10.2 Video and Multimedia Accessibility
All course videos and multimedia must be captioned with accurate captions. Consider using Canvas Studio or Microsoft Stream to generate captions. Edit captions afterward as necessary, so the captions are a true reflection of the video’s content.
Keep videos to less than 5 minutes. Read from a transcript to help you stay on point. Make sure to speak about what is on the screen so that vision impaired students know what is there.
Points: 3 (Essential)
QM Alignment: 8.5, 8.6
Overview
Video and multimedia are not accessible if there are not accurate captions or a transcript.
Accessible Video
-
Player controls to stop, pause, mute, or adjust volume.
-
Autoplay control method.
-
Captions / transcripts
Accessible Media
-
Description of Visual Information
-
Low Background Noise
-
Accessible media players
-
Synchronized captions, transcripts
-
Sign Language
Frequently Asked Questions
- Can I just use automatically generated video captions?
- Auto-generated captions (such as in Canvas Studio or YouTube videos) are a good starting point, but often are not sufficient, as they lack proper punctuation, capitalization, and spelling, especially for math and technical terms. Check your captions for accuracy, and you can edit the captions in-place, or else copy the captions to a file that you can edit and link to.
- Do the captions have to be 100% accurate?
- Yes, the text of the captions or transcript must accurately convey the meaning in the video or multimedia. This includes an accurate textual representation of any words used.

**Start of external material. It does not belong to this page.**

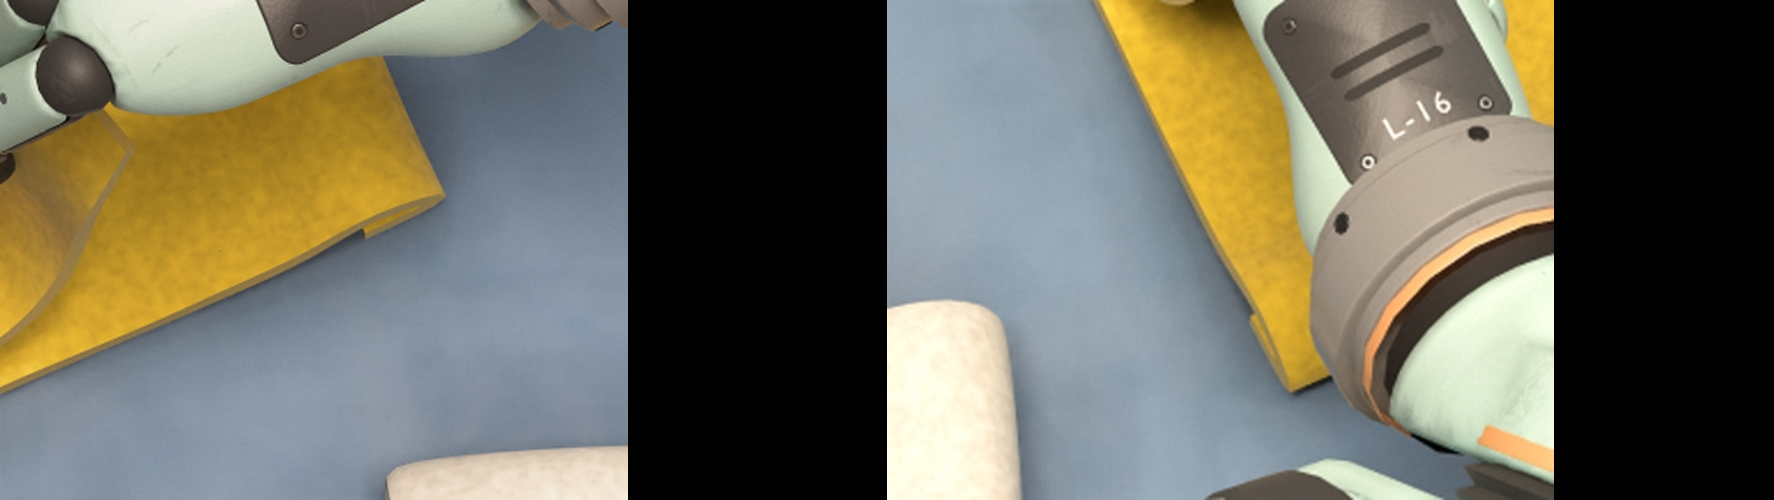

- U.S. laws also require video captions to be accurate, and the Department of Justice recently issued guidance for web accessibility. A student’s learning or comprehension of a video should not be impaired due to inaccurate captions.

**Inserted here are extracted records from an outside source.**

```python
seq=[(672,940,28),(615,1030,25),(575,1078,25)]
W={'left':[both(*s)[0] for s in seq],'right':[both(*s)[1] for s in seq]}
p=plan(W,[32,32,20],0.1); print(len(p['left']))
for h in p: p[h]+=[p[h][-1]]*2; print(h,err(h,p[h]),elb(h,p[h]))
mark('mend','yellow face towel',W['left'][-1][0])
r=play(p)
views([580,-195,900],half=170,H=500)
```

- Does that include accurate punctuation in the captions or transcript?
- Changing punctuation changes the meaning of a sentence, so yes, the punctuation in the captions or transcript needs to be accurate. Often, automatically generated captions and transcripts do not have correct punctuation, so you will need to edit them for corrections. If it is a YouTube video with captions you cannot edit, then copy and paste the YouTube transcript into a document that you can edit. Upload and link to that file underneath your embedded video.
Tips
- Captioning
- See the Canvas Studio Guide for information about how to request and edit captions for a video file.

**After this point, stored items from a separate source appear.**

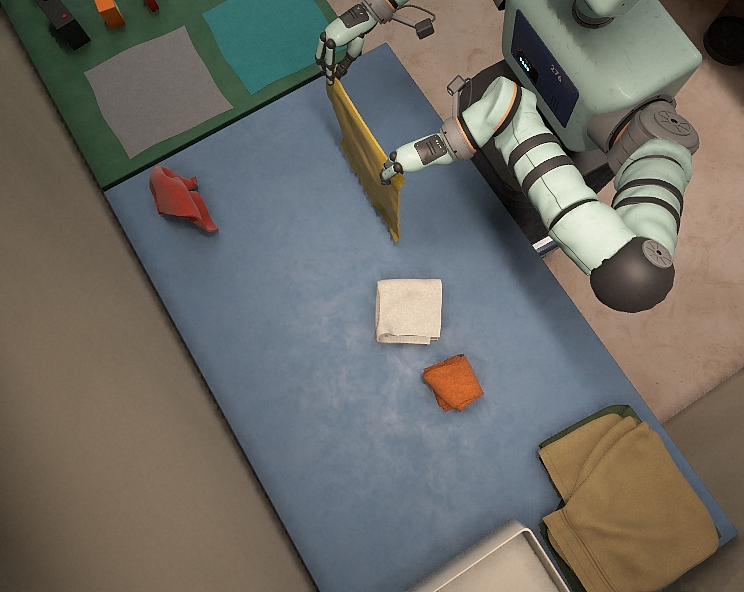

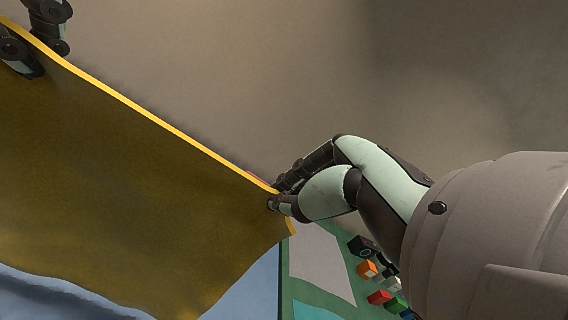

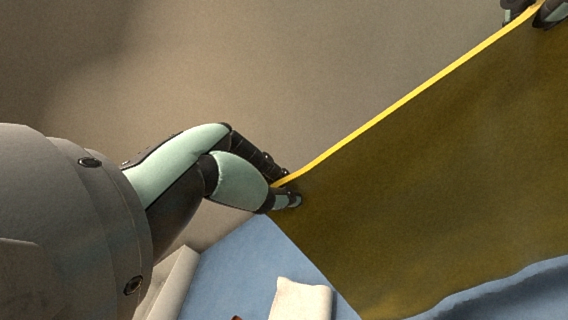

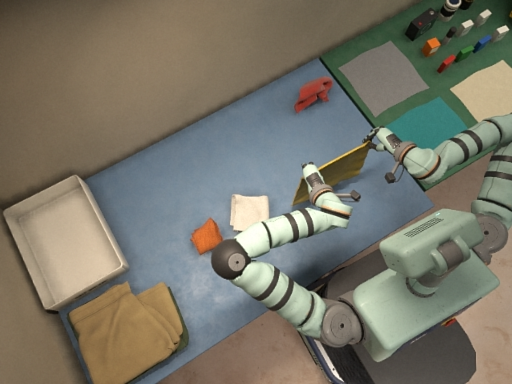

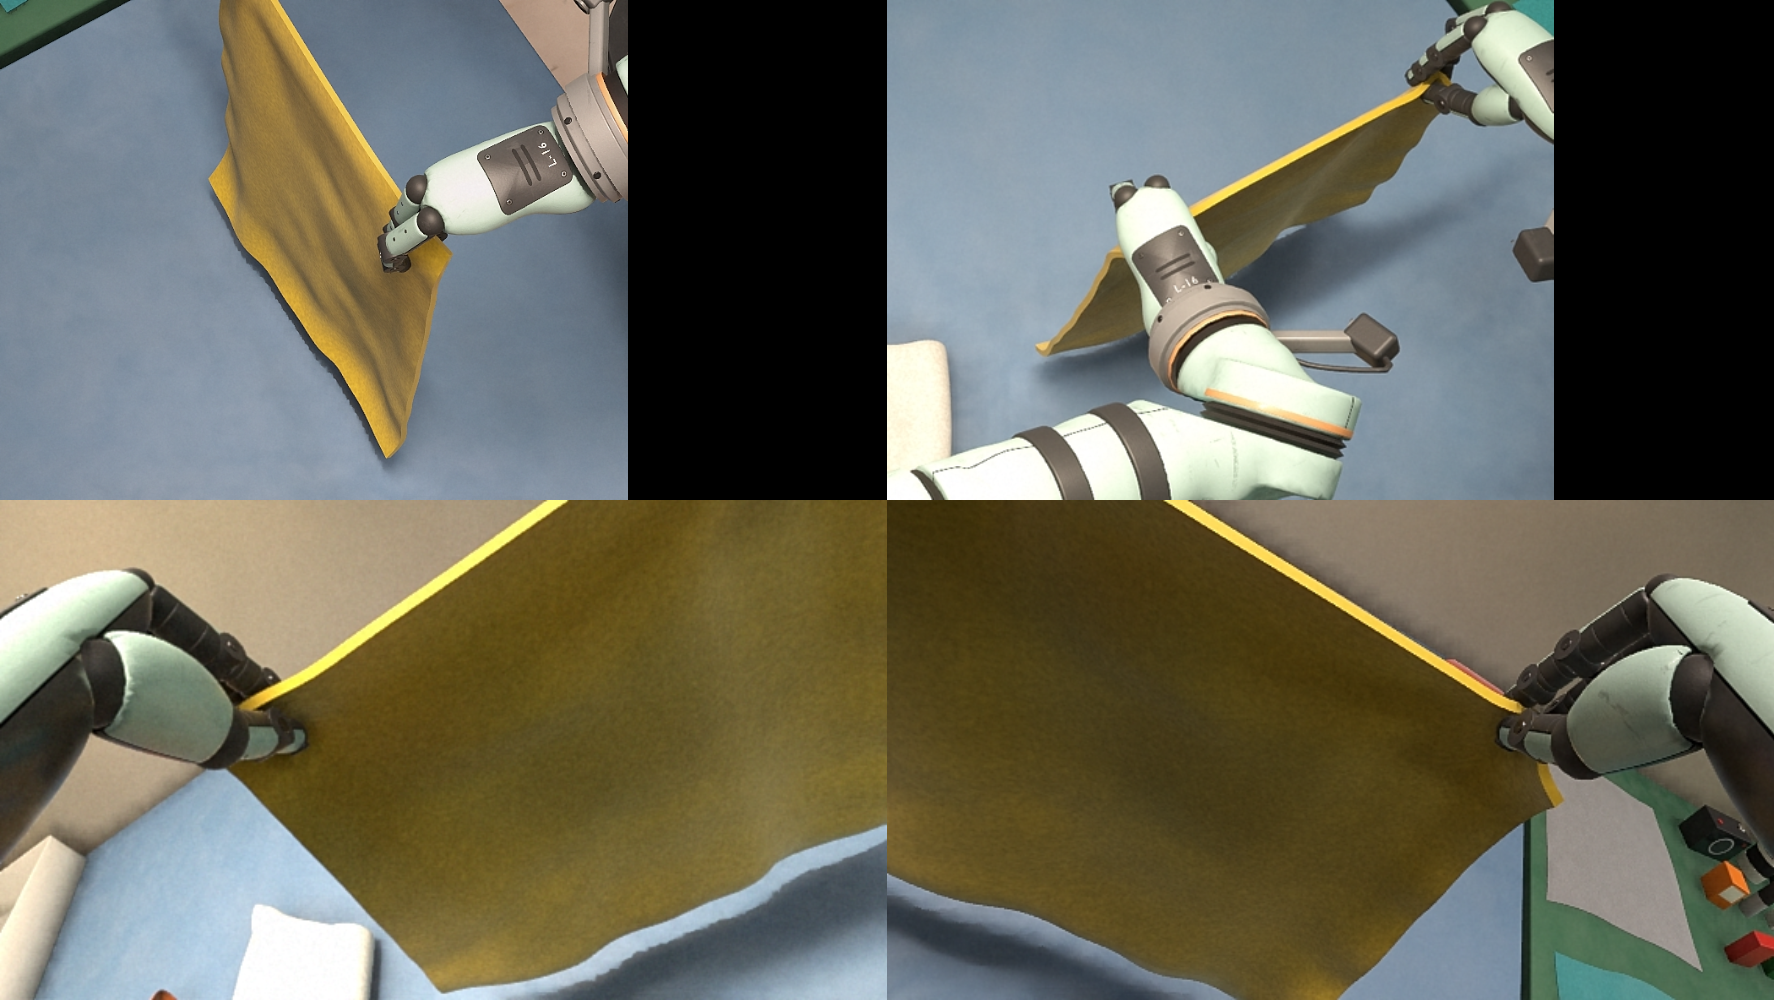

- For YouTube: download captions, use automatic captions & how to edit captions. It may be easier to use YouTube Transcript site to fetch and copy the transcript of a YouTube video.
- How to edit the captions in recorded Microsoft Teams meetings, stored in Microsoft Streams
- Correcting Video Transcripts
- There are some third party tools that may do a better job at generating more accurate captions, such as OpenAI’s Whisper or Otter.ai.
- Another tip is to try Bing Chat, ChatGPT, or a similar generative AI tool to fix the punctuation and other issues in a transcript, with a prompt such as: Do not change the words of the following transcript, but add missing punctuation, fix misspelled words, remove the line breaks, and remove timestamps: …
- Pedagogical Tips for Videos
- Videos should be short – under 15 minutes – ideally around 5 minutes long. Break up longer videos or lectures into smaller parts.
- Consider adding questions at the beginning or end of your video to help ensure students actually watch and understand it: either by asking thought questions in the video itself, or by embedding the video in the description of a Canvas quiz, or you can insert graded questions in the video itself using Canvas Studio.
- See the “Enhancing Learning from Videos” section at the bottom of standard 3.9 for more pedagogical and technological tips for videos.